However, improvements in tracking and measurement improve accuracy that may not qualify as wisdom. Intelligence is a resource for being right. Wisdom is a resource for doing right. Systems designed to be right respond with kindness only if the expense of providing a kindness can be justified with measurable returns. Kindness, wisdom, and ethical decisions cost time and money that yield impossible to measure long-term collective returns. That means moral actions will never be fully justified with corporate metrics. Instead these metrics disrupt and re-categorize the expense of moral decisions – and morals can be very expensive—as unjustifiable expenses rather than worthy investments. The bottom line is that the high cost of protecting humanity from adverse events like pandemics and climate change will never “add up” as profitable on any single spreadsheet. Our survival depends on re-integrating moral reasoning into economic decisions.

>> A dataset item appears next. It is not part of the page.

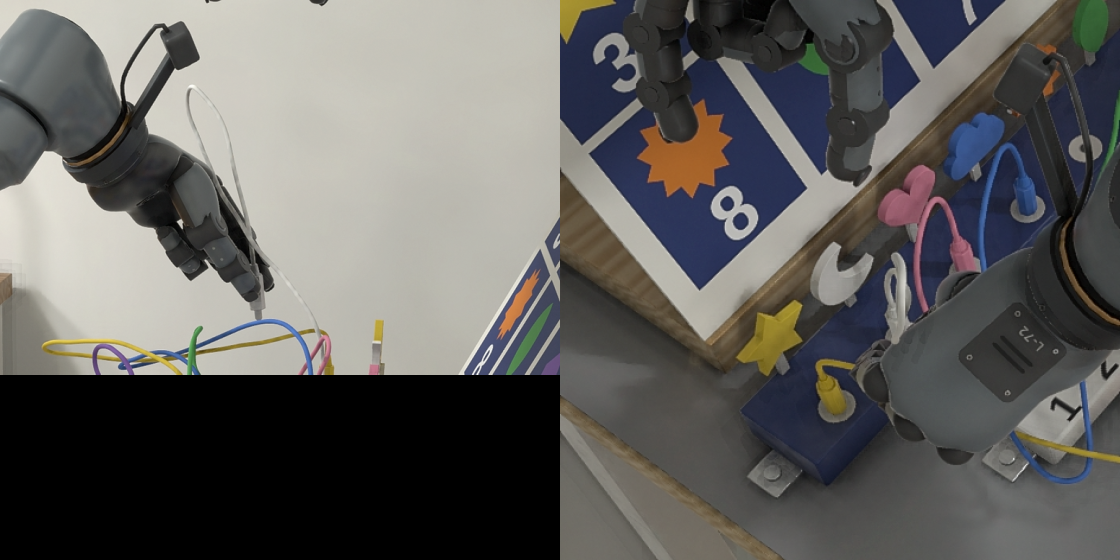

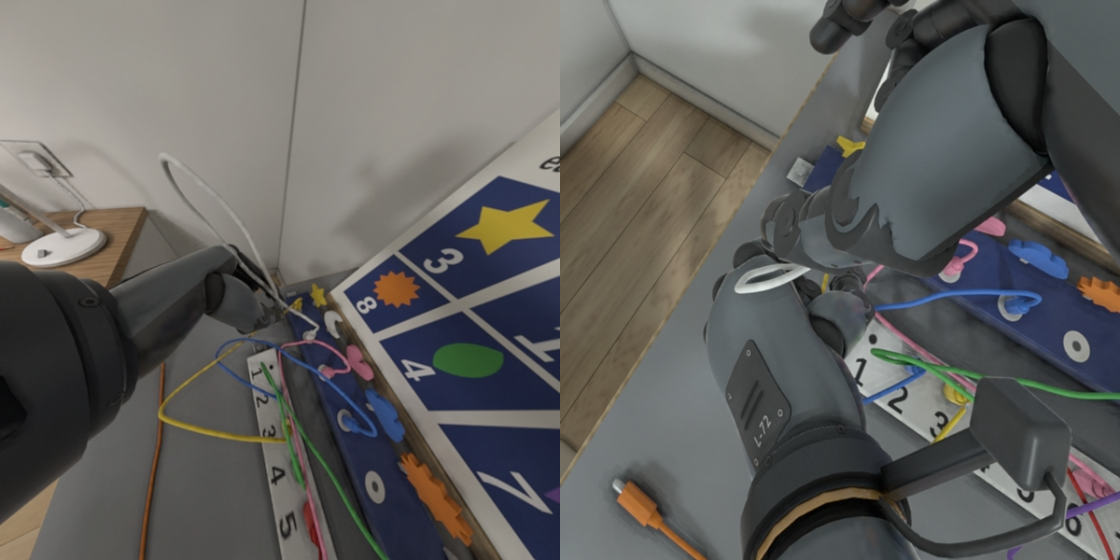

I recommend storytellers keep two sets of books, one for easy-to-measure criteria and one to represent meaningful goals that cannot be measured. That way, we can pursue short-term metrics without forgetting that stories also produce long-range outcomes that are impossible to measure in meaningful terms. When we subject ourselves to systems that only fund measurable goals, transcendent moral goals like justice, equality, and human rights are left unfunded and people begin to feel isolated and unengaged.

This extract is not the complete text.